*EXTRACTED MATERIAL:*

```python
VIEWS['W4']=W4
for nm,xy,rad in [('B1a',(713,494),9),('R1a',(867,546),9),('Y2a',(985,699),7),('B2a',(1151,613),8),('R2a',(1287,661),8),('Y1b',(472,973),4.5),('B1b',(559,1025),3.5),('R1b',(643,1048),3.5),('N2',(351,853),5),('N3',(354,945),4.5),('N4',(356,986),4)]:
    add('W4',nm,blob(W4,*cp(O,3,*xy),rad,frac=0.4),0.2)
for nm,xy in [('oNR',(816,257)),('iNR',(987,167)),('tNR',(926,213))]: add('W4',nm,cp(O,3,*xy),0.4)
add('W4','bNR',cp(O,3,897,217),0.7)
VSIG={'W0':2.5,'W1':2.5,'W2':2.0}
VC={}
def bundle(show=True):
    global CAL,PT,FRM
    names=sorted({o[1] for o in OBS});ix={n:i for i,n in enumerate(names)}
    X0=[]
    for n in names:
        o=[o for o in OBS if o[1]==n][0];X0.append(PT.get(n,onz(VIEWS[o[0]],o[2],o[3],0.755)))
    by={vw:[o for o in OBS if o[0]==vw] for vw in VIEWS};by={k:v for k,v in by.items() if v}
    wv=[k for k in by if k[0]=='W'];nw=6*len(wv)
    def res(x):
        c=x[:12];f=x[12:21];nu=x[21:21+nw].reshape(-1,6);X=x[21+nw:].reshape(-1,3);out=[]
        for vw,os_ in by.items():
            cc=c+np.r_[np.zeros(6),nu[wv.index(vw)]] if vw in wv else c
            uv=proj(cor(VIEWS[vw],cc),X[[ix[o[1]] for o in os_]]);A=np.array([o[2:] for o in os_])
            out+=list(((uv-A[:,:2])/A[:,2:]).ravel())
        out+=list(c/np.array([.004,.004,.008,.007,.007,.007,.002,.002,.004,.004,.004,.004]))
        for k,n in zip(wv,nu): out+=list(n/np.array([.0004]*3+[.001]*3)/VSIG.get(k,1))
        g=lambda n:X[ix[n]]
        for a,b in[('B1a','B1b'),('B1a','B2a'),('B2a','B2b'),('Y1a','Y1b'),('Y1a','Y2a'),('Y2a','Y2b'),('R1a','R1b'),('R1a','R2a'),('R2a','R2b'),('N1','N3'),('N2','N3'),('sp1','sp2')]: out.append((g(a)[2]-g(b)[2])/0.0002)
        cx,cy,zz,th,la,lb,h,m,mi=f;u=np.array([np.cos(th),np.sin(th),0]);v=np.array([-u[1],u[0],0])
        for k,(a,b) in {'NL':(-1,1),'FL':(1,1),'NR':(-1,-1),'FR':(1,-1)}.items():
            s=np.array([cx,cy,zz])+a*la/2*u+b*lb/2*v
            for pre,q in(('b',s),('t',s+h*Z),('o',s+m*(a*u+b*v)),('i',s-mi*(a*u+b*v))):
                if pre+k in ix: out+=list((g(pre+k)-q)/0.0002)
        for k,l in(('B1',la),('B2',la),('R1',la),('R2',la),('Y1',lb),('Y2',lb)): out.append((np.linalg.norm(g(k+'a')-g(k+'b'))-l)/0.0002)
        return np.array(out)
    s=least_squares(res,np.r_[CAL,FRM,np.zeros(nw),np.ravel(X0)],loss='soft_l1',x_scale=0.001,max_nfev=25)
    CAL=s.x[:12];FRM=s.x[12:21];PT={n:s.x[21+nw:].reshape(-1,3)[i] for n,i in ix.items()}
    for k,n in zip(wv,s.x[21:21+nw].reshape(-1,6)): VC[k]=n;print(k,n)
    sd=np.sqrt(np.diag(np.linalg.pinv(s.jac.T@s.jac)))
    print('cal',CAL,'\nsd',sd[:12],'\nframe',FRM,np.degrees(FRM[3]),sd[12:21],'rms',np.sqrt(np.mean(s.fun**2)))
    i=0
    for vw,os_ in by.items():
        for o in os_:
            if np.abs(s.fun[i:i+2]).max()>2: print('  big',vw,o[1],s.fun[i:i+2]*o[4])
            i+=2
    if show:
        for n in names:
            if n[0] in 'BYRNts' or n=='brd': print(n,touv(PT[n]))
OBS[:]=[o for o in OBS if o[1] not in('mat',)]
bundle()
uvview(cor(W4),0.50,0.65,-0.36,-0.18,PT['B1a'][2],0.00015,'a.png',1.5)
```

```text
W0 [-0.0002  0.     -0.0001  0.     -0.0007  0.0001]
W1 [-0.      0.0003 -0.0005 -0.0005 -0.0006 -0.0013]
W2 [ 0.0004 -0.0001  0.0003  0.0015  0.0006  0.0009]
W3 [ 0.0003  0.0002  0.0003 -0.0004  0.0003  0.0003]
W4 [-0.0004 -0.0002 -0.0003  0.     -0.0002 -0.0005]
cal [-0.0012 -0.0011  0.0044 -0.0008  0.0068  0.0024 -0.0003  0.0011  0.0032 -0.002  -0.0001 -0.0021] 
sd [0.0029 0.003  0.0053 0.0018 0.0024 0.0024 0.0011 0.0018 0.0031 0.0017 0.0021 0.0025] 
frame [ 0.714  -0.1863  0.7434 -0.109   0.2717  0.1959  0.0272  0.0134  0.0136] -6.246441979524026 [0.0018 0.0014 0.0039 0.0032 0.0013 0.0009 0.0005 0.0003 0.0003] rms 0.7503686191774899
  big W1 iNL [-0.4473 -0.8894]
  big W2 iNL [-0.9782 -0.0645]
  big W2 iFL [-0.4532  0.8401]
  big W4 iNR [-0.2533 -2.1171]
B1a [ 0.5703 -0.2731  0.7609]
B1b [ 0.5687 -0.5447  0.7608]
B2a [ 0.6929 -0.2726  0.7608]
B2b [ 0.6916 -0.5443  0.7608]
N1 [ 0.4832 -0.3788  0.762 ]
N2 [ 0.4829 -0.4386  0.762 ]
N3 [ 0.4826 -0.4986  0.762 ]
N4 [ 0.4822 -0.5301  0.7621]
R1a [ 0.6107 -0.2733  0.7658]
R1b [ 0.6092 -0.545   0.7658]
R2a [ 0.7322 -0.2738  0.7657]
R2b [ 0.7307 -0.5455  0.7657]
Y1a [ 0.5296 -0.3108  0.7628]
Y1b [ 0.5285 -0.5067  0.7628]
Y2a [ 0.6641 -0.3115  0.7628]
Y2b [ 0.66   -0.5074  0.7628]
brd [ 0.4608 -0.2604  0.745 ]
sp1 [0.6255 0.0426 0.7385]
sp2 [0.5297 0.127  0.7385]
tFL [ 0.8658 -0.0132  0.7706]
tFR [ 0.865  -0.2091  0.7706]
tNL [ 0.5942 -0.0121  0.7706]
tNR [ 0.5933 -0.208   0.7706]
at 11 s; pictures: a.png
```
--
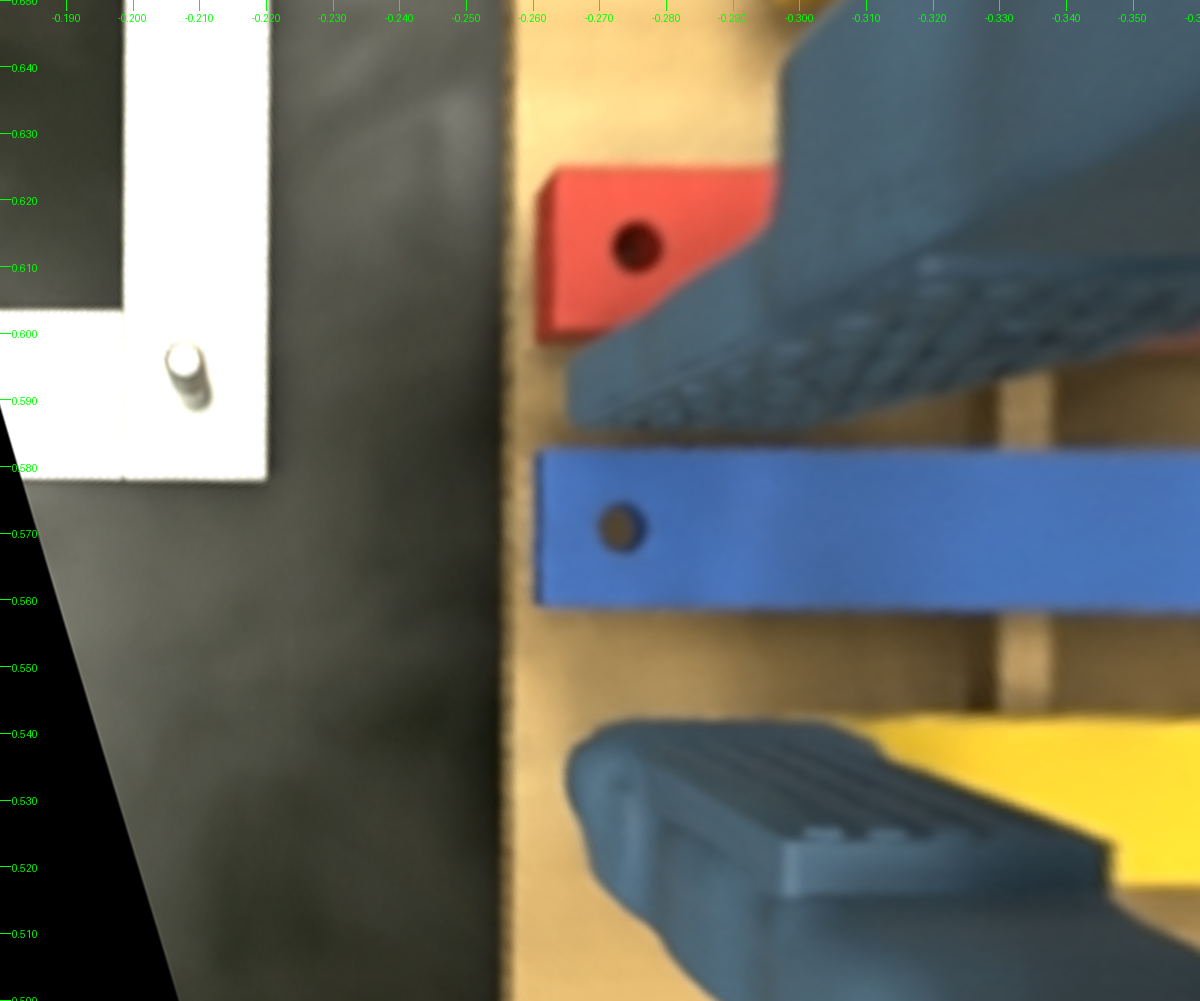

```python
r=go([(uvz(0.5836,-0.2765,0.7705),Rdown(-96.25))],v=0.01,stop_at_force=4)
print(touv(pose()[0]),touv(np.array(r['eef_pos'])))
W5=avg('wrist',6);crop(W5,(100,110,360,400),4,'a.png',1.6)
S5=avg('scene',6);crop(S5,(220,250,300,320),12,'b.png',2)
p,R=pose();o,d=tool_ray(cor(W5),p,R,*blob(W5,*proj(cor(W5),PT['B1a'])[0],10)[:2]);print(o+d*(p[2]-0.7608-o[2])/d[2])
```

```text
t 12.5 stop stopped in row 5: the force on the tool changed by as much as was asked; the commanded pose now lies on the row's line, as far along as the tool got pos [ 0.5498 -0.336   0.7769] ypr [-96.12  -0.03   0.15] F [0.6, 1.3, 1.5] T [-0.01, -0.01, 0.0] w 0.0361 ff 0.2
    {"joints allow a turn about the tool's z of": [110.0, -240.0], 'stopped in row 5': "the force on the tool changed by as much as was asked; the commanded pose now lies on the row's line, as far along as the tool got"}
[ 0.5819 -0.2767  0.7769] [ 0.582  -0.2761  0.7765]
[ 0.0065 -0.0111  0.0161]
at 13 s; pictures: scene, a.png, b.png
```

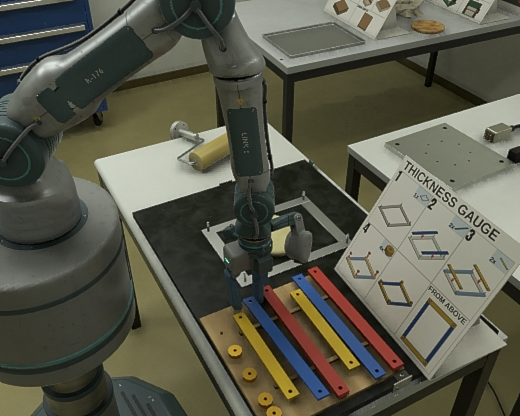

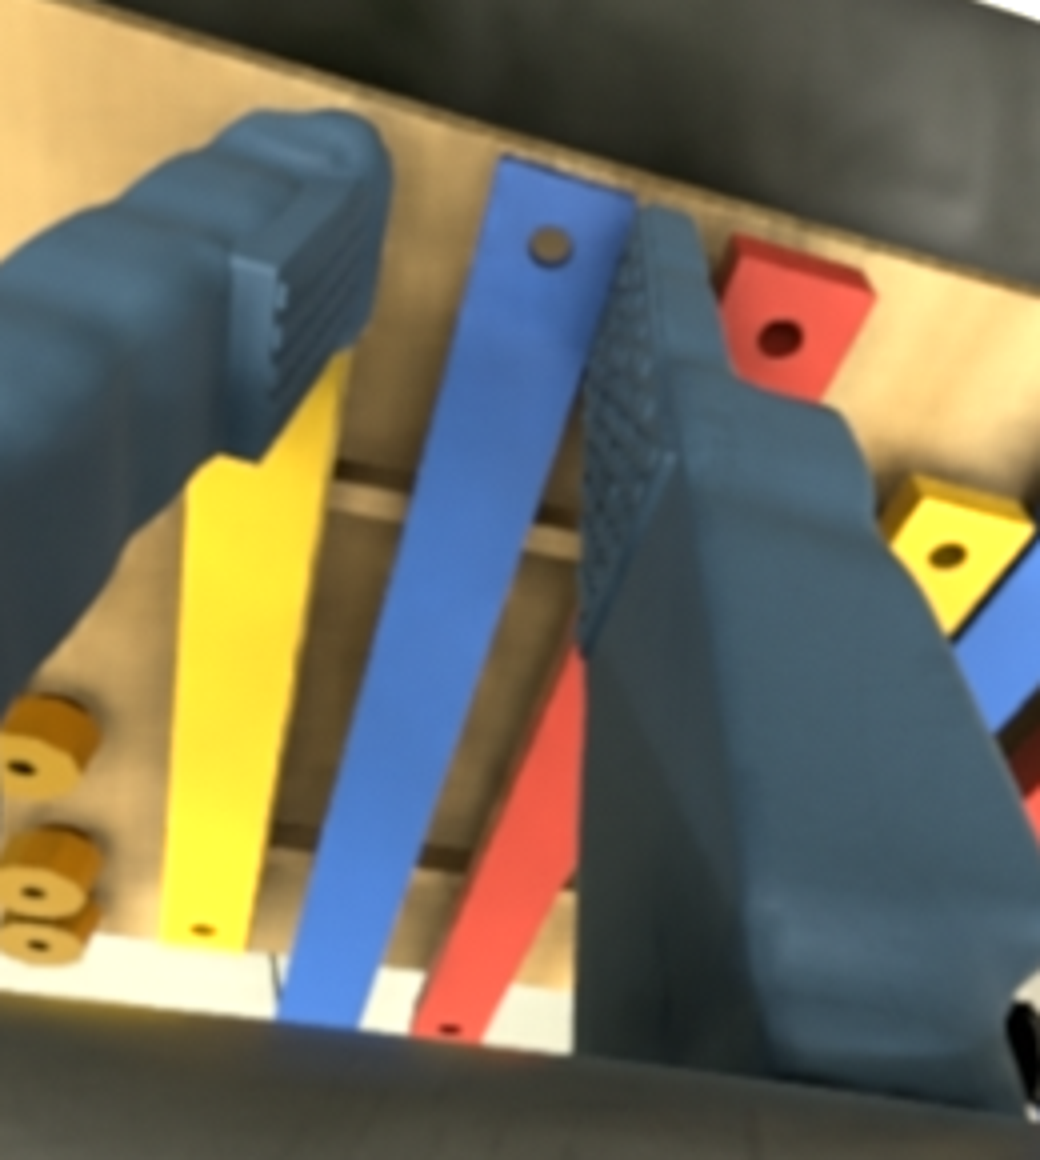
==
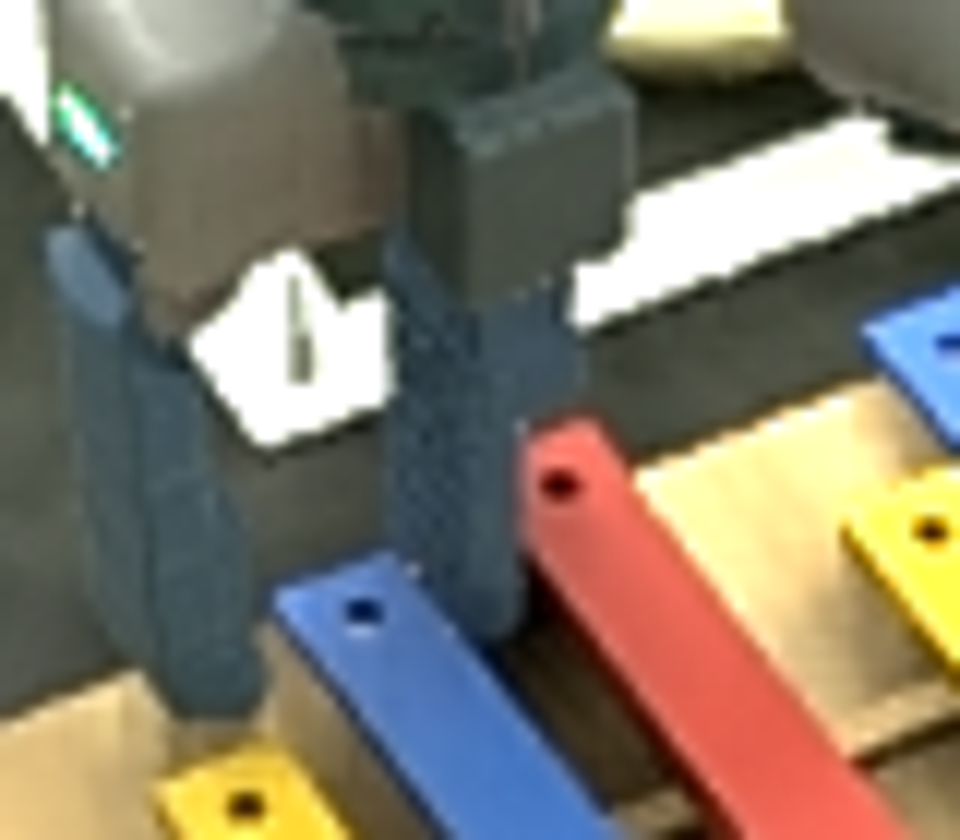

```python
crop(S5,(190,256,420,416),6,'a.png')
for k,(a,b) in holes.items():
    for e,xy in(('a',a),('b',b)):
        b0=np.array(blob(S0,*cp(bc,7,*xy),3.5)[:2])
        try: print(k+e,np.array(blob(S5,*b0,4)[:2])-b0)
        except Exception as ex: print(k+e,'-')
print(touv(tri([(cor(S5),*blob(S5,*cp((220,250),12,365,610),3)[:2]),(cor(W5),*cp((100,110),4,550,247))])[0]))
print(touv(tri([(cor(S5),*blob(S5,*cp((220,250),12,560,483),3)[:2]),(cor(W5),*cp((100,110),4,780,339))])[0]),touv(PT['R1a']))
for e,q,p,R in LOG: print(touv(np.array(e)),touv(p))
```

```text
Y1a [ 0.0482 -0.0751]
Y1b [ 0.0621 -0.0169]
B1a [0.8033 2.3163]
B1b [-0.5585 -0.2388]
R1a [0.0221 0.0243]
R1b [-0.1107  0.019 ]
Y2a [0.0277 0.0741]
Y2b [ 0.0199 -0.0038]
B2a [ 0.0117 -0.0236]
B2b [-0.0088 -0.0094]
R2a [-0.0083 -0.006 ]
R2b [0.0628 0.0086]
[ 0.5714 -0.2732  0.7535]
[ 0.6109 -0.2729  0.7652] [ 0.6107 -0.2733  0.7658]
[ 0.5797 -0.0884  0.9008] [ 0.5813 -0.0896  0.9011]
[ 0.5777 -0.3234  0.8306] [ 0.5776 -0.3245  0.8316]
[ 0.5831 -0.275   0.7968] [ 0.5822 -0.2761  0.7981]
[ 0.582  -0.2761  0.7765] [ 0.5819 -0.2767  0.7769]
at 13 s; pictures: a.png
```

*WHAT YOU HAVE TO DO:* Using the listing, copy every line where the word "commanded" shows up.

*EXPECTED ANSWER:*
t 12.5 stop stopped in row 5: the force on the tool changed by as much as was asked; the commanded pose now lies on the row's line, as far along as the tool got pos [ 0.5498 -0.336   0.7769] ypr [-96.12  -0.03   0.15] F [0.6, 1.3, 1.5] T [-0.01, -0.01, 0.0] w 0.0361 ff 0.2
    {"joints allow a turn about the tool's z of": [110.0, -240.0], 'stopped in row 5': "the force on the tool changed by as much as was asked; the commanded pose now lies on the row's line, as far along as the tool got"}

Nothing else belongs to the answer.